3. Behaviour assessment tools

Behavior assessments are different from tests that screen for learning differences. They don’t have right or wrong answers. Instead, they look at how kids interact with their world. These assessments can identify behavior patterns as well as reasons for the behavior. Often parents, teachers and others are asked to observe the kids and answer questions about them.

Here are some of the behavior assessments that are commonly used.

Vineland Adaptive Behavior Scales

What it measures: How a child’s daily living skills compare to those of other kids his age.

How it works: Someone who knows the child well fills out a questionnaire or answers questions about your child. This is usually a parent or teacher. Questions focus on the child’s abilities in basic areas. These include communication, daily living, socialization, and motor skills.

What results mean: This test looks at a child’s ability to function on a daily basis. It’s helpful for diagnosing and classifying certain types of disorders. These include autism, Asperger’s syndrome, and developmental delays. It also helps determine how far a child is lagging behind his peers, and if there’s reason for concern.

Conners Parent and Teacher Rating Scales

What it measures: The presence and severity of behaviors related to ADHD.
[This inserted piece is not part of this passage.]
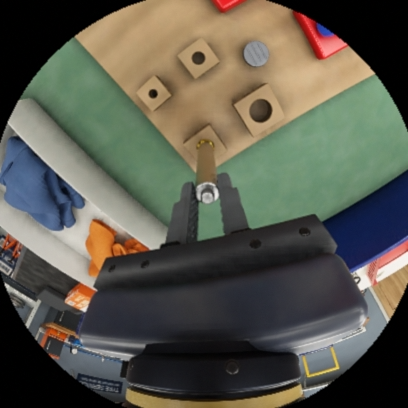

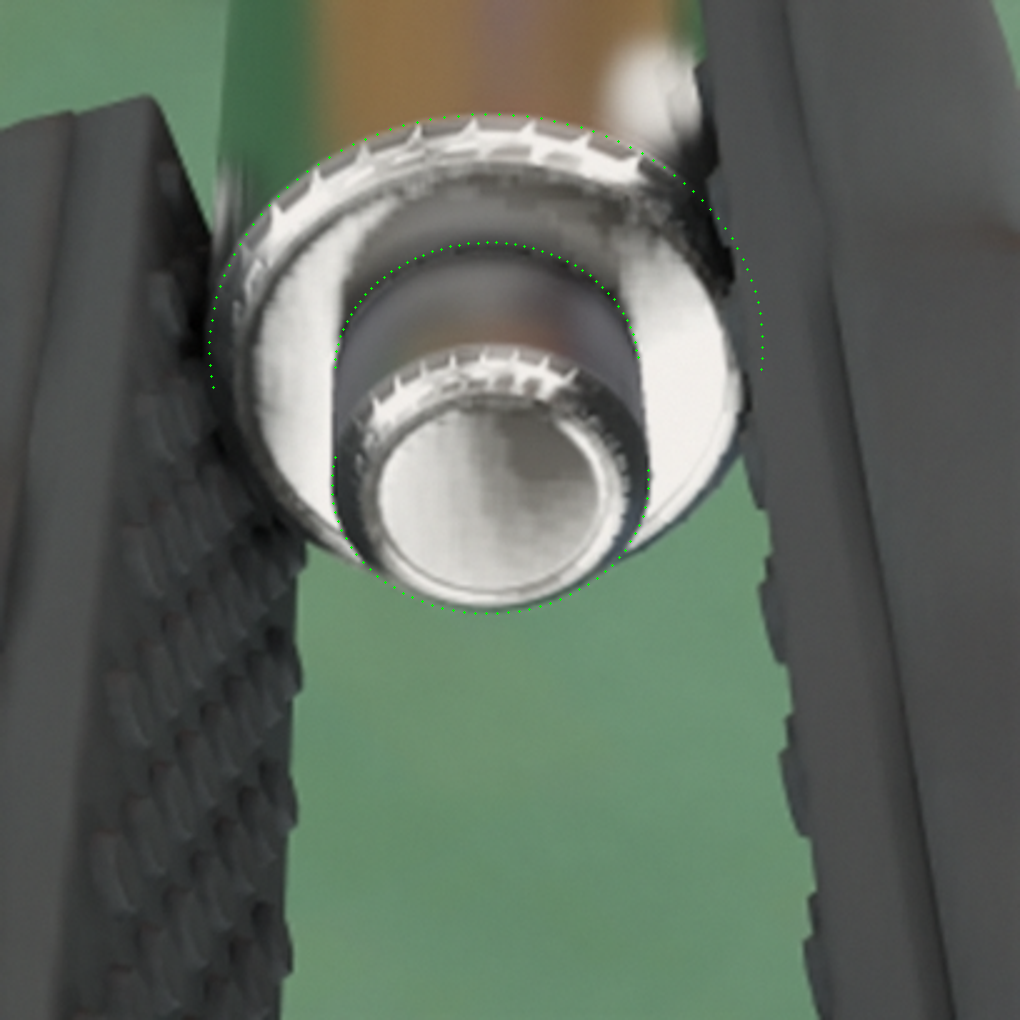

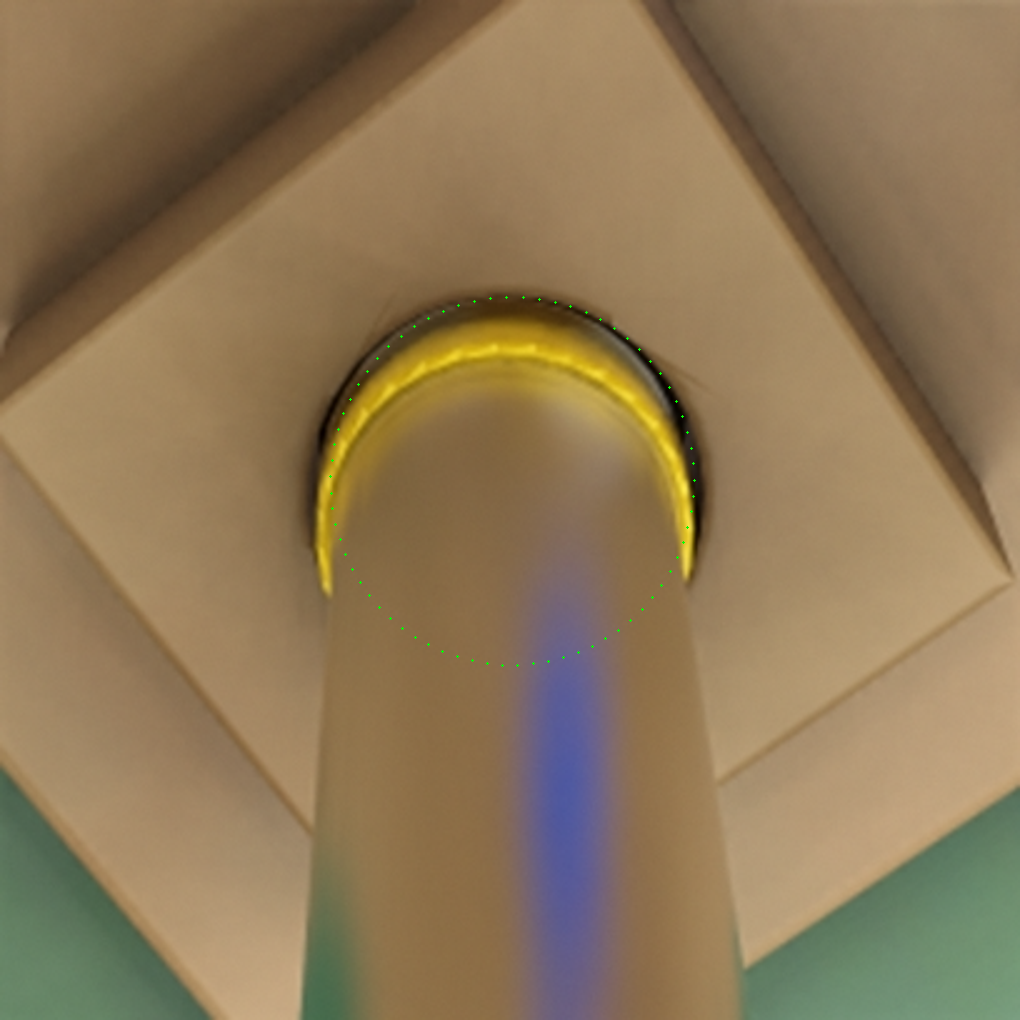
How it works: Parents and teachers fill out a brief multiple-choice questionnaire on how a child behaves. Older kids may also be given a questionnaire to fill out. Areas explored include inattention hyperactivity , learning problems, and social skills .

What results mean: This screening test points out where further testing may be needed. It can help doctors diagnose ADHD. It can also help them monitor how well medication or other therapies are working for kids who are already diagnosed.

Vanderbilt Assessment Scales

What it measures: The existence and severity of ADHD symptoms. Also, other common behavioral concerns and how they might be affecting behavior and schoolwork.

How it works: This test may be given after a more general assessment suggests that a child shows signs of ADHD . Parents and teachers are asked how often they see those symptoms and other concerning behaviors. The choices are “never,” “occasionally,” “often” and “very often.”

What the scores mean: Some of the questions are related to focus issues and hyperactivity. If there are numerous answers of “often” and “very often,” it could point to ADHD.

Behavior Assessment System for Children (BASC)

What it measures: Various aspects of a child’s behavior.

How it works: A parent or teacher is given a broad range of questions about a child’s behavior. That includes questions about his social skills, ways of thinking and ability to adapt.

What the scores mean: This far-reaching test is used to evaluate kids for a broad range of behavior issues. Results help identify areas of specific concern. They also help narrow down the possibilities of what the problem might be.

Achenbach Child Behavior Checklist

What it measures: Emotional, behavioral, and social development and abilities.

How it works: Parents and teachers get a list of about 100 statements that describe child behaviors. They then rate how “true” or “untrue” each statement is for the child being evaluated. There’s a Child Behavior Checklist for preschoolers, as well as for older children.

What the scores mean: Test results can point to a number of behavioral and emotional issues. These include ADHD depression , phobias, and oppositional defiant disorder (ODD).

Barkley Home and School Situations Questionnaires

What they measure: A child’s behavior at home and at school.

How they work: Parents are asked to rate how a child behaves in 16 common home situations. Teachers are asked to do the same for 12 common school situations.

What the scores mean: To be officially diagnosed with ADHD, kids’ symptoms must cause difficulties in two different areas of life. These two tests together can show that.

 

4. Behaviour Modification Strategies in – altering antecedents, altering consequences

Behavior modification means changing human behavior by the application of Conditioning or other Learning techniques. (J.B Watson).           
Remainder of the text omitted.